I was teary eyed reading that. I don't like the thought of Lauren not having you.....I hadn't thought of that much before.

I am thankful you wrote it though.

Give Lauren extra hugs from us! And Eli thinks her dress is very pretty.....

Toni said...

No words. Just the heart of an adoptive mother who connects with what you're saying.
Blessings,
~Toni~

km said...

Years ago...when I was in college an one a trip to China...I spent a day feeding babies in an orphanage. A Chinese friend of mine volunteered there...and she brought us with to help for a day. Something American tourist aparently 'NEVER' do. We sure got a lot of stares for wanting just to help...just to share love. That day FOREVER changed my life. Bless You for redeeming that little one!

Fitter After 50 said...

She is such a cutie. (((hugs))) to you too though. What an experience (I'm not quite awake and can't seem to think of the right word here.) for you both to go through.

Praise and Coffee said...

Thank you all, and KM, thank you so much for hugging the babies...

A Stone Gatherer said...

Oh Sue my heart just breaks for her too! Praise be to God that before the beginning of time He had her dad and mom all picked out in you!

Lisa said...

I had chills reading that.

The Whites said...

Wow, what a wonderful post!

keri wyatt kent said...

What a beautiful post, Sue. Your little girl is so blessed to be in your family. We can't always protect our children from ever feeling scared or sad, but we can always comfort them when they do feel that way.

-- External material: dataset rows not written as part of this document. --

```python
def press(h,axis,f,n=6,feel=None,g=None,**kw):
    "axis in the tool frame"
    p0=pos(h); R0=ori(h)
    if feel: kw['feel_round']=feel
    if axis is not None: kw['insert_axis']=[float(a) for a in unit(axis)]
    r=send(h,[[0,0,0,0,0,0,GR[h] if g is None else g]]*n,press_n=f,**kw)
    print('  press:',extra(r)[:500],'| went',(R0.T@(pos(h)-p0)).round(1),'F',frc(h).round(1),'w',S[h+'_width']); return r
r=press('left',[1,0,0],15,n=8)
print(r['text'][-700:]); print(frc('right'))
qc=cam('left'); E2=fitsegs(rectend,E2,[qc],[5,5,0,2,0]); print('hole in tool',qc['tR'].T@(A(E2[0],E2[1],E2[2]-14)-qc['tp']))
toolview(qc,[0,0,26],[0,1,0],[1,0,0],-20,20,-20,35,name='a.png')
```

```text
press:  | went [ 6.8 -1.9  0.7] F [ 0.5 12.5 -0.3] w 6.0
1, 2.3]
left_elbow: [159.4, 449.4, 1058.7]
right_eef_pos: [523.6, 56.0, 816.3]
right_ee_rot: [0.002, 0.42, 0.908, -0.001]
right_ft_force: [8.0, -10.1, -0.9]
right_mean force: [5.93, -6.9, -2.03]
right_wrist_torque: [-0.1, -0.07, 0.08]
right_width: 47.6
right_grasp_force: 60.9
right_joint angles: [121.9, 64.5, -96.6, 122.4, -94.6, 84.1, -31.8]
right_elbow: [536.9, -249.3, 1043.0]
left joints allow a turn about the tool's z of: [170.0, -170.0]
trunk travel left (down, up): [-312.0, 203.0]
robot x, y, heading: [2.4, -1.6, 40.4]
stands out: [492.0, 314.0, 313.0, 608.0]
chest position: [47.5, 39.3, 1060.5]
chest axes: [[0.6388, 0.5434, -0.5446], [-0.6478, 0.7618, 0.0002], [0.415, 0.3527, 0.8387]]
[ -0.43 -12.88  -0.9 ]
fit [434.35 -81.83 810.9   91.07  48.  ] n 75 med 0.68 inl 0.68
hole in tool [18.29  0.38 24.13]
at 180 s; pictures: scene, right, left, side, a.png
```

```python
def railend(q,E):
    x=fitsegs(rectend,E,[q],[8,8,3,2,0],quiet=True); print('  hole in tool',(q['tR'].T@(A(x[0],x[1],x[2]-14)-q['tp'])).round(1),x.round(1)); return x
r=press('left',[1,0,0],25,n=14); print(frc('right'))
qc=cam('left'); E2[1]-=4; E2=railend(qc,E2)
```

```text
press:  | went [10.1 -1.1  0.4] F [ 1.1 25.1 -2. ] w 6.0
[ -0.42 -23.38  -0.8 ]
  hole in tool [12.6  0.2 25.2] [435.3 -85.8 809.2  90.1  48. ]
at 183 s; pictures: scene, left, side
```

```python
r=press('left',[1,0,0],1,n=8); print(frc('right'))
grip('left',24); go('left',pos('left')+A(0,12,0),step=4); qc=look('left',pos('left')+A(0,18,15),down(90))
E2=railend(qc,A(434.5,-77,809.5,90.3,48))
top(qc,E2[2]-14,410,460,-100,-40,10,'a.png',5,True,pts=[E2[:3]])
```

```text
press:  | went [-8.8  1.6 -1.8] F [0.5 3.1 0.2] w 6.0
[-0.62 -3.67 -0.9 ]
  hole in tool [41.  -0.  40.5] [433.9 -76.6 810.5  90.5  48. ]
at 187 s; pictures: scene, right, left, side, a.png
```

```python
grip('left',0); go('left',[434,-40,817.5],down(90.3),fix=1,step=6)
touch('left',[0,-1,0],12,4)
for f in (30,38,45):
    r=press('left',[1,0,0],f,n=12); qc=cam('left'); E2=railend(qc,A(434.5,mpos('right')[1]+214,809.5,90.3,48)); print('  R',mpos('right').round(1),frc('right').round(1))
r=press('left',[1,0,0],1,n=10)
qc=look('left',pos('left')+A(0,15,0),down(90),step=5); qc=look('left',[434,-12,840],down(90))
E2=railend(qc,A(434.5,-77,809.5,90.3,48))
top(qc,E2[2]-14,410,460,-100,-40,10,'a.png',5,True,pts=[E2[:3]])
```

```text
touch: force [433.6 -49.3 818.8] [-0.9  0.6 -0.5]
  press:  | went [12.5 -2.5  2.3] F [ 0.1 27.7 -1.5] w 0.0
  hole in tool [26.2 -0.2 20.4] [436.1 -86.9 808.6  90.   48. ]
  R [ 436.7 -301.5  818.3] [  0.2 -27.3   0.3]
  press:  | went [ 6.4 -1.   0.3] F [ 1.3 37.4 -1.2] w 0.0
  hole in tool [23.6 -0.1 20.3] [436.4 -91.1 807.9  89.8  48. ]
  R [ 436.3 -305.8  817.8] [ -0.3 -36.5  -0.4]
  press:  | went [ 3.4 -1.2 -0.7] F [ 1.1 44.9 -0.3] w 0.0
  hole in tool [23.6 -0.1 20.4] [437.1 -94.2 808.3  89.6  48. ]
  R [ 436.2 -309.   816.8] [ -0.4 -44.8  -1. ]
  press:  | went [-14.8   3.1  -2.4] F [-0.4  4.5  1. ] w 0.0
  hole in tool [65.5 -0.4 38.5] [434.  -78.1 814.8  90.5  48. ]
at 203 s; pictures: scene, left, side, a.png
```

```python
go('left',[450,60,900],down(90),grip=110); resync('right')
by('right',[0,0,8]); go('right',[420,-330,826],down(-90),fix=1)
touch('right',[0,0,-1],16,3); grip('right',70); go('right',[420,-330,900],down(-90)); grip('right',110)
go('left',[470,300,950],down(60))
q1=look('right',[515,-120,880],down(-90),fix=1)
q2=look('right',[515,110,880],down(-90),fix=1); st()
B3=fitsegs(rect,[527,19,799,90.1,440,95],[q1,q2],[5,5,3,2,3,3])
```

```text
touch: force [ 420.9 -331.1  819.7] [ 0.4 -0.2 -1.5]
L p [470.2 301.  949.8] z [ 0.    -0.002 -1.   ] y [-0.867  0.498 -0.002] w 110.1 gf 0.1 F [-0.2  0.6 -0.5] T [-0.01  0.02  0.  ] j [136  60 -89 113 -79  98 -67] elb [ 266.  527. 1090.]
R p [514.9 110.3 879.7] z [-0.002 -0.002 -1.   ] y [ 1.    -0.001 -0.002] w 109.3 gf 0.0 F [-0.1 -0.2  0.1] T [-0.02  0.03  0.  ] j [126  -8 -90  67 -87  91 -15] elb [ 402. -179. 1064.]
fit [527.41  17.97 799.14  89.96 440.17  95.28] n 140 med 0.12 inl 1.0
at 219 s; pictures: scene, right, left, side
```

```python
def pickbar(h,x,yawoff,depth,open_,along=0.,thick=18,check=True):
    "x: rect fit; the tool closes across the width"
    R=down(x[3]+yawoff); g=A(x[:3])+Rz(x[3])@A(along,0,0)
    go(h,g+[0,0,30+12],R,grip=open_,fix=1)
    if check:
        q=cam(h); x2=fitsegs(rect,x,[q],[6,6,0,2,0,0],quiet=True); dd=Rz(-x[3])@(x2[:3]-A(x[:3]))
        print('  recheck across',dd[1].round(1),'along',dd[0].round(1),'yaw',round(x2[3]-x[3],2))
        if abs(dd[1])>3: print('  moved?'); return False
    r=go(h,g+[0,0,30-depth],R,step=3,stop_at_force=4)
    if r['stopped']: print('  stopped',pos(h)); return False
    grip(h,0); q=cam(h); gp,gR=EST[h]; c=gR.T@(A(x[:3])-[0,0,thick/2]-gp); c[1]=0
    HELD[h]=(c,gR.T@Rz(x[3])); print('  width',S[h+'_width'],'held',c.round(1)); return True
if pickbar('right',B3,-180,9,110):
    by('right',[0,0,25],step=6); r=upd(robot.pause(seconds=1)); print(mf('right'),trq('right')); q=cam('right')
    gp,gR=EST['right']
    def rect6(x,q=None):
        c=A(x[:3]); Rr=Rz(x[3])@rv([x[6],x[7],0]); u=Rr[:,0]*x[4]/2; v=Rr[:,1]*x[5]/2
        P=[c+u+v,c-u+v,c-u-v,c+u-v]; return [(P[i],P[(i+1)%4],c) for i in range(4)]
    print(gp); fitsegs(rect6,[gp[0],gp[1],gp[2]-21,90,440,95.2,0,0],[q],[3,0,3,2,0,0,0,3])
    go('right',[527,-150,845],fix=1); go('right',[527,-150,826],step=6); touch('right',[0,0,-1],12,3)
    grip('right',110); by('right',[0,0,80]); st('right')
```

And that's what matters. You can't protect your child from ever experiencing any pain, but you can be with them in those struggles. Just as God is with us.

Cristi said...

Sweet Post!

SunnySusan said...

That was a wonderful story. Our daughter is adopted also...we took her home right from the hospital...she has been such a blessing in our family.
Bless you both...

Matt Cramer said...

Ugh Mom that's soo sad. I don't even watch homeward bound alone what were you thinking? What's next let her watch Bambi alone? haha Love you mom. Take some pictures of Lauren and my puppies for me please :)

Mary B said...

As a birthmom I often wonder what my son thinks about.
Lauren certainly is blessed to have you as her mother.
Thanks for sharing :)

Peter Stone said...

What a heart breaking post, seeing the pain these little ones endure is almost unbearable. Thanks for sharing this, and especially for the rays of the hope at the end.

Kelli said...

I just read a book called "Love Me, Never Leave Me" by Marilyn Mehberg (sp?)... it focuses on abandonment and issues related to abandoment that we all have, including adoptees. It's a quick read and one you might like! There are some pages I'm not too sure about, but the majority is very good.